When I was in high school, I carved out a piece of my humanities education to study stained glass windows, old cathedrals of European kingdoms, and the men who made them fine—medieval artists smelling strong of a long day’s labor, Middle Age wet mortar, and musty, dark communion wine.
These men made beauty meant to age, with secret dyes that centuries of chemists in white lab coats have not yet learned to redesign that grow bolder and brighter year after year of sun and dust and time—years longer than any artist can survive. The moment those windows were made was the moment they were most decayed, and that is all the artist ever saw, and every generation watched the colors slowly come alive.
My own sunlit halls of memory are not segmented in perfect cuts of colored glass but blurred in pink and white calico, my face pressed up against the apron you always wore when you were in the kitchen—smelling either of fresh-brewed, hot mint tea or taco meat, depending on what you just made for me—and your old living room is filled with Christmas gifts, wrapped, colored bright, to open soon, mysterious to me as tumbled piles of old medieval stone.
Your sacred intercession for me all those years, starting from before I was born, is still carrying me home. Hannah Hubin
I remember sitting in your living room in my turquoise one-piece fleece pajamas with the teddy bear embroidered on the right shoulder, forcing my bare toes into the loose, unraveling weave of your couch, watching Little House on the Prairie reruns on the Hallmark channel.
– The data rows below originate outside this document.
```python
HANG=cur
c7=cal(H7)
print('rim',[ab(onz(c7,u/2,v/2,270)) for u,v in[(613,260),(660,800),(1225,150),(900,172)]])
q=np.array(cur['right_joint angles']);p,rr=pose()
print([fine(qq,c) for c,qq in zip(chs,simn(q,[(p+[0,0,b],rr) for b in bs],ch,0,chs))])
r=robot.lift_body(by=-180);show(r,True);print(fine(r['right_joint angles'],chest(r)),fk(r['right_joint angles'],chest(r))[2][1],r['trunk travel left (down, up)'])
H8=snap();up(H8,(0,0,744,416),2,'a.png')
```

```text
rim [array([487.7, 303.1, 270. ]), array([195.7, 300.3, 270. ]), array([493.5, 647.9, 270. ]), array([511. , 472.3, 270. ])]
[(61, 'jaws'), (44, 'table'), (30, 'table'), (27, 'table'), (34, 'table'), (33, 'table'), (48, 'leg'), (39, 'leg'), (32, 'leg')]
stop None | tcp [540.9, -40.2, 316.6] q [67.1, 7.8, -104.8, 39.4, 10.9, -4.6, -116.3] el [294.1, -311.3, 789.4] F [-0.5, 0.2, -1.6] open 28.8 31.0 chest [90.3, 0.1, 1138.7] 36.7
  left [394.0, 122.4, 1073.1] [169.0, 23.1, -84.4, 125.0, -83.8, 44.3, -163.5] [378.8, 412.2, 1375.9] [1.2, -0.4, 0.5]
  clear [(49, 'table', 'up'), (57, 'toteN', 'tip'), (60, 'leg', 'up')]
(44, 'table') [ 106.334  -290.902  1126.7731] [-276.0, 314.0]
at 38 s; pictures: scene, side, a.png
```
Except we never made it very far into the episode because all I ever wanted to see was the opening scene, when little Sidney Greenbush playing Carrie face-plants into the field. I thought it was cute, and I guess you thought I was too, because you would stand behind me, leaning over against the back of the couch, with the old TiVo remote in your hand for a good several minutes, rewinding the opening over and over again. I didn’t know when I was four how well-acquainted of a person I would become with falling down, but maybe you did. Anyhow, I’ve always known you didn’t mind.
In the autumn, we went to the pumpkin patch and had our picture taken with a scarecrow wearing a Cubs shirt. On Saturday mornings, we pulled out the newspaper, circled the ads, and went to all the garage sales listed, you and me and my mom: three generations, centuries removed from medieval cathedrals, rummaging through garages to find something beautiful.
We both know I could be a perfect devil as a little girl—fully-equipped with a pink and purple My Little Pony Pitchfork—and for the sake of Mom’s sanity and the paint on our walls, you would come over in the afternoons and sit me down next to one of Mom’s overflowing laundry baskets and match socks with me and talk to me and listen to me talk.
Sometimes we had tea, and I still drink coffee out of your old china often, sometimes when I write, like this.
We took a lot of walks together, I remember that. I remember one walk later on, towards the end. Still, even that close, I don’t think I knew you were sick. I remember we walked to the end of the subdivision we shared, and when we came to the last house, I sat my stubborn butt down on the sidewalk and told you I was too tired to walk back and proceeded into a good summary of how difficult my life was at five years old. You must have been very weary by then. Everyone I’ve ever talked to knows chemo is exhausting.
You carried me home on your back.
Until I grew up and started trying to be “literary”—whatever that means—you were the only person I knew who wrote poetry. It’s how you prayed for grandkids. I might be a little less stubborn and a little less lazy than that little girl plopped down on the sidewalk—maybe—but I know your sacred intercession for me all those years, starting from before I was born, is still carrying me home.
I think about you a lot, and how I was given your name and your dark hair, how your care of me for the few years our two lives overlapped continues to press into me and hem around me and push me on into something more of grace than I ever could have sought out on my own. I think often of who you were as a grandmother, a poet, a cook, an artist: sleeves rolled, apron on, making beautiful the ancient art of loving people you would never live to see grow old.
And though it’s been, I guess, just fifteen years of sun and dust and time since you first left us for the old and high cathedral of the sky, I’ve seen enough to say: the grey is now an azure shade, and I wish you could be told that all your yellow has been turning gold.